Confirmaron la condena por el femicidio de Patricia Parra
El Tribunal de Impugnación confirmó la condena de prisión perpetua y las agravantes por violencia de género, por el vínculo de pareja y por ensañamiento al autor del homicidio de Patricia Parra, ocurrido en Cervantes el mediodía del 10 de octubre de 2018.
A su vez y en la misma sentencia se encomendó al Ministerio Público Fiscal y a la Dirección de Oficinas Judiciales que en el futuro utilicen la denominación “femicidio” para caratular los legajos referidos a homicidios cometidos en contexto de violencia de género, tanto a los fines de un mejor seguimiento estadístico de esos delitos como para “visibilizar” el flagelo en la provincia.
El 17 de mayo, Eduardo Valenzuela había sido declarado culpable de los delitos de “homicidio triplemente calificado por haber existido con la víctima una relación de pareja, por ensañamiento y por haber mediado violencia de género, en concurso real con desobediencia a una orden judicial y amenazas agravadas” y le impuso la pena de prisión perpetua.
El Tribunal valoró que la víctima sufrió “30 grupos de lesiones” provocadas con golpes y con dos cuchillos de grandes dimensiones y que el ensañamiento se configuró en lo prolongado del ataque (“tanto tiempo como para que no menos de seis vecinos puedan ver u oír cómo se encargaba de apuñalarla”, dice el fallo) y en la deliberada intención de “causarle el mayor daño y dolor que pudo” antes de matarla.

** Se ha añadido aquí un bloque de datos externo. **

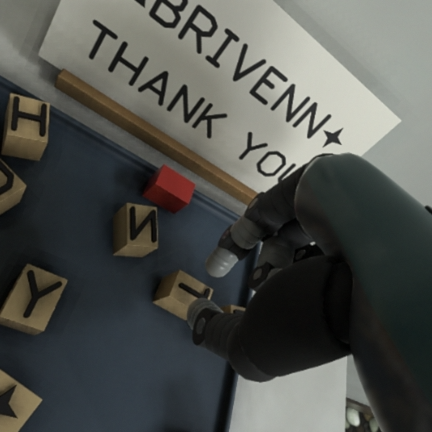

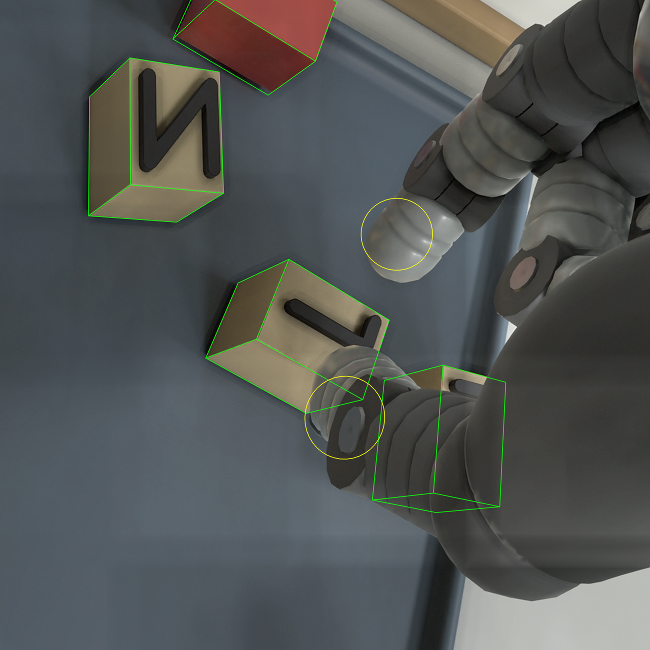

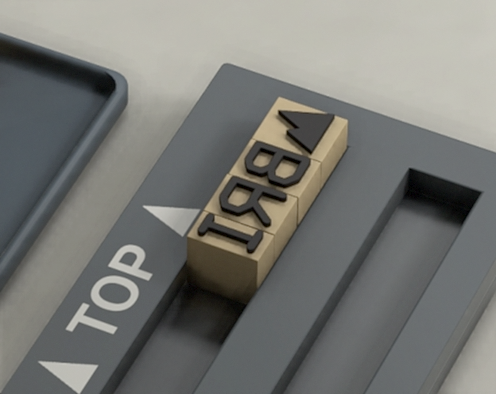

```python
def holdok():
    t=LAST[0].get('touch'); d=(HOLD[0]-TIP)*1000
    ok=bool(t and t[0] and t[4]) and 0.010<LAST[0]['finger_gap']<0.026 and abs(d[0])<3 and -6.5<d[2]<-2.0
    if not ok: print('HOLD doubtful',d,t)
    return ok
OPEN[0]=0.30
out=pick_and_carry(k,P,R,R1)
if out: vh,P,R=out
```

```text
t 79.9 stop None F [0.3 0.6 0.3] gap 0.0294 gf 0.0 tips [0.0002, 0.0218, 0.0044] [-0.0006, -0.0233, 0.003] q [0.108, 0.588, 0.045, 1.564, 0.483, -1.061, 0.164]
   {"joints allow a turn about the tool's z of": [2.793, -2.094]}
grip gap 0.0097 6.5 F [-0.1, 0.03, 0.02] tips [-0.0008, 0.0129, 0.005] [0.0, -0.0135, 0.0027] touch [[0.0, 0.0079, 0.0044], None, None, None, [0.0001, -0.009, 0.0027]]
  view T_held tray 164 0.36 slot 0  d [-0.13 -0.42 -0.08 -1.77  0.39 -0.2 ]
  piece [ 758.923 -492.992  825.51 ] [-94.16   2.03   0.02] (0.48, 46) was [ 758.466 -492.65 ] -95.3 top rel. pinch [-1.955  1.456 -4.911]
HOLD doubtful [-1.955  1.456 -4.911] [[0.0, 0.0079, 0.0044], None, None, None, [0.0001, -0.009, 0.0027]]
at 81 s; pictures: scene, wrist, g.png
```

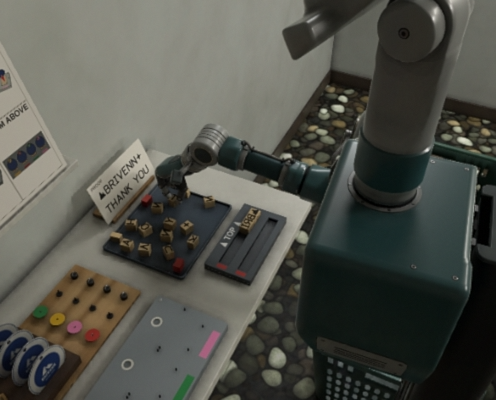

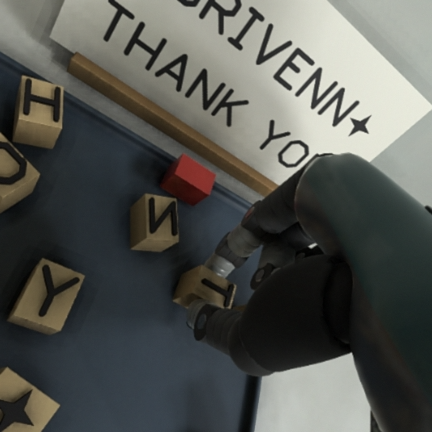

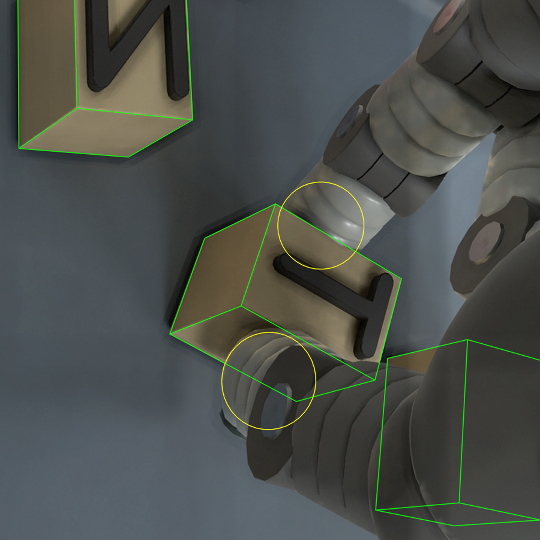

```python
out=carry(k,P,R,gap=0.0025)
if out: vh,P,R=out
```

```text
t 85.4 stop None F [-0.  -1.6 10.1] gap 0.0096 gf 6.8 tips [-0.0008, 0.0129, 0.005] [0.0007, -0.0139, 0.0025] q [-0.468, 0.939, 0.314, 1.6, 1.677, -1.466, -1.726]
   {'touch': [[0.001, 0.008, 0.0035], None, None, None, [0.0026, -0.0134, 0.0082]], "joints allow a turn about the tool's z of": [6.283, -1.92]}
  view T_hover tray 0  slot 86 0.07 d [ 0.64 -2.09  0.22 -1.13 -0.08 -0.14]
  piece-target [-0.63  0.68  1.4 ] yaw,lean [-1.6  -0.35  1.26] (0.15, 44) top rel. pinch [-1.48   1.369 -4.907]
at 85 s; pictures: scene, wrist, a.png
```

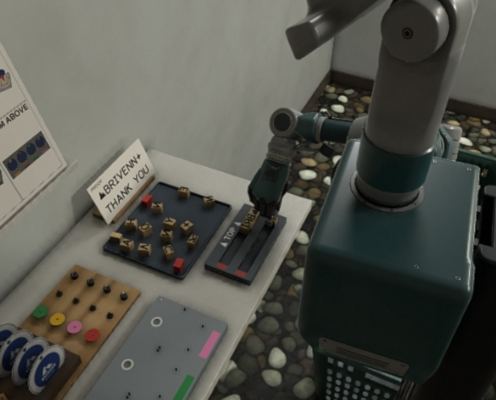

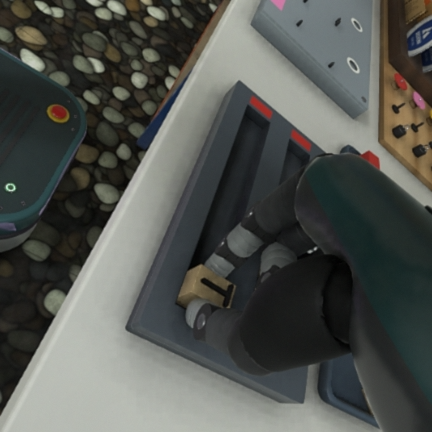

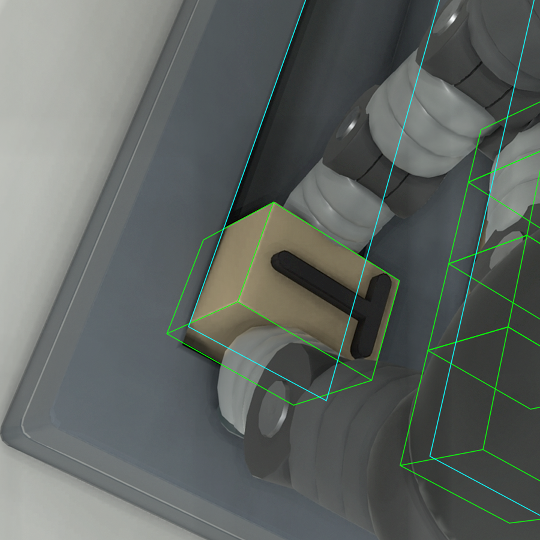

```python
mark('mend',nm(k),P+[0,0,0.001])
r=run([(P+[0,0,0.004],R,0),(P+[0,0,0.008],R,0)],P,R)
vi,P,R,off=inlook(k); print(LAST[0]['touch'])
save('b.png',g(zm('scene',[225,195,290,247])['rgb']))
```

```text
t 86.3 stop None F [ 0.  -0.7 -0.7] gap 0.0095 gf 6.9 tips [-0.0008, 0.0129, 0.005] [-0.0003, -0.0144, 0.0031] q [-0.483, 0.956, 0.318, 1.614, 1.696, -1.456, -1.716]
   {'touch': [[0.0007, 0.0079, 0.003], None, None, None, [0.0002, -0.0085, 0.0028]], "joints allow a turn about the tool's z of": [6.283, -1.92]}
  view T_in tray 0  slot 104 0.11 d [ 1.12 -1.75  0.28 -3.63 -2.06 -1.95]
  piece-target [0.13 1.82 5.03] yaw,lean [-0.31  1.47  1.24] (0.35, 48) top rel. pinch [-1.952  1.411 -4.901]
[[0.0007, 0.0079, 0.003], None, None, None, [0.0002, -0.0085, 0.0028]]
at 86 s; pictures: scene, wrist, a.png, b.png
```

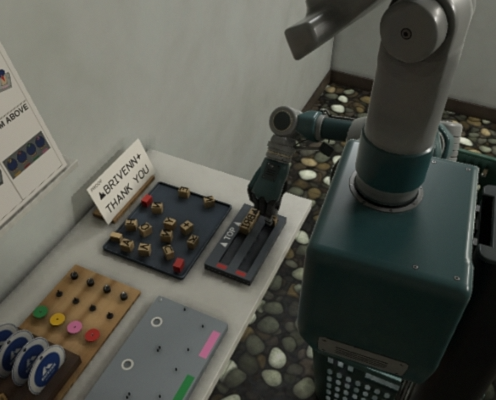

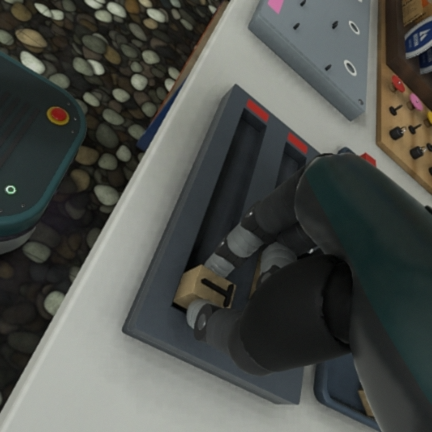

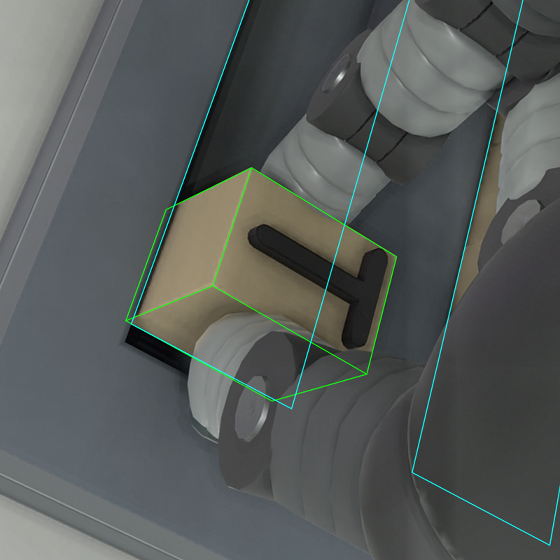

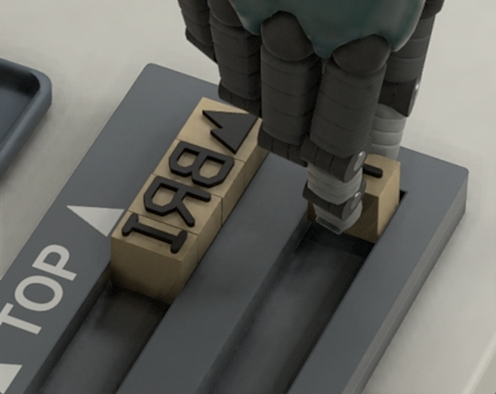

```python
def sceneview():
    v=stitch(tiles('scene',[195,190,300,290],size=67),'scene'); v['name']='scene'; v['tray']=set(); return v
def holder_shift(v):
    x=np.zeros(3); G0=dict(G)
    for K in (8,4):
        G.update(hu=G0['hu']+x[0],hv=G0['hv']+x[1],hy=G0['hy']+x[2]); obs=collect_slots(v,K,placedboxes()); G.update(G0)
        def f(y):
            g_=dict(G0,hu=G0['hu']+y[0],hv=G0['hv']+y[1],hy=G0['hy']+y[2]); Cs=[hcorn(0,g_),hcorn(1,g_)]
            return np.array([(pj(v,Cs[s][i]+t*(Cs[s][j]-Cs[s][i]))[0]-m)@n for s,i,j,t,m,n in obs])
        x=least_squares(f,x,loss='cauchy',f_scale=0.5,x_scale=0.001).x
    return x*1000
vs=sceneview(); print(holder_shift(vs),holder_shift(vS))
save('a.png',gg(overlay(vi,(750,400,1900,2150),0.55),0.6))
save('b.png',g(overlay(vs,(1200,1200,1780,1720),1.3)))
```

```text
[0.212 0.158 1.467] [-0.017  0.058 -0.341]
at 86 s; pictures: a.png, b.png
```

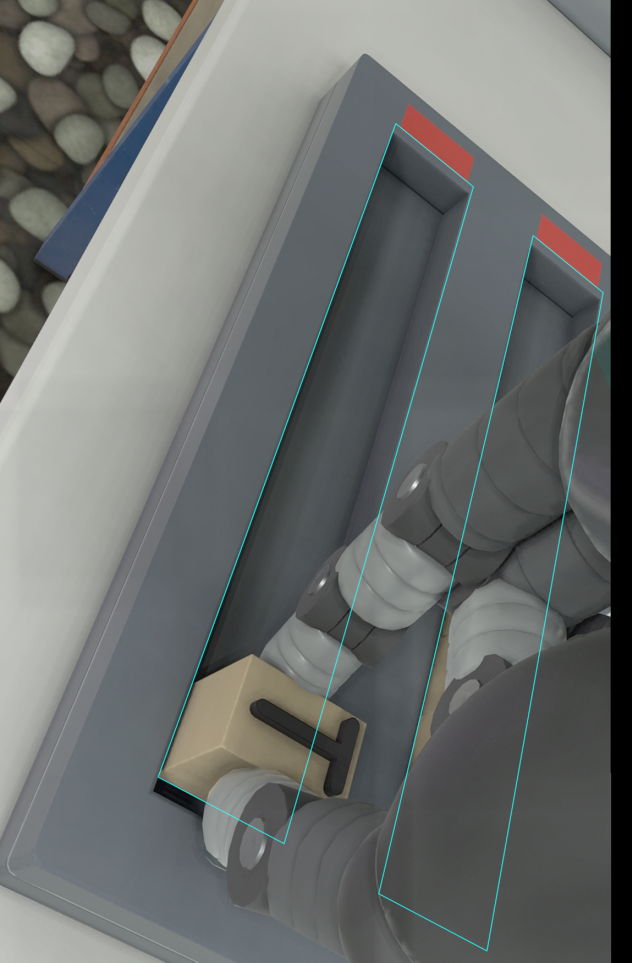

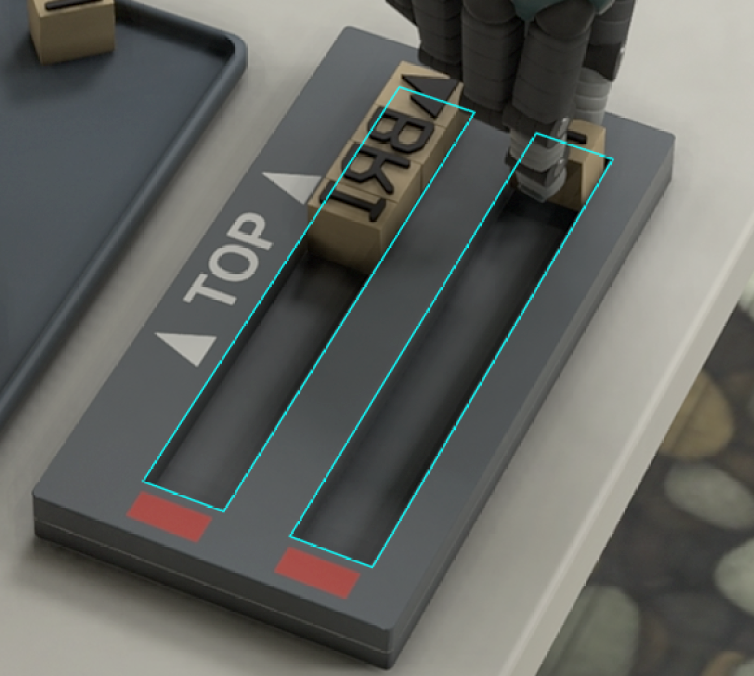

En cuanto a la agravante por violencia de género, que la Defensa intentó poner en duda, el Tribunal de Impugnación concluyó que “ha quedado debidamente acreditada por el trato que el acusado ha tenido con la víctima, inclusive en el momento que le quita la vida, circunstancias que exterioriza no sólo la negación de la ruptura de pareja que había acaecido tiempos antes del ataque, sino también cuando le dice a los vecinos que venía a 'terminar con P.', expresando verbalmente un sentimiento de pertenencia, utilizando como objeto de dominación y sometimiento a su ex pareja”. Sumó además la denuncia por Ley 3040 que había radicado la víctima y la existencia de reiteradas amenazas previas con un arma de fuego que relataron integrantes de la familia.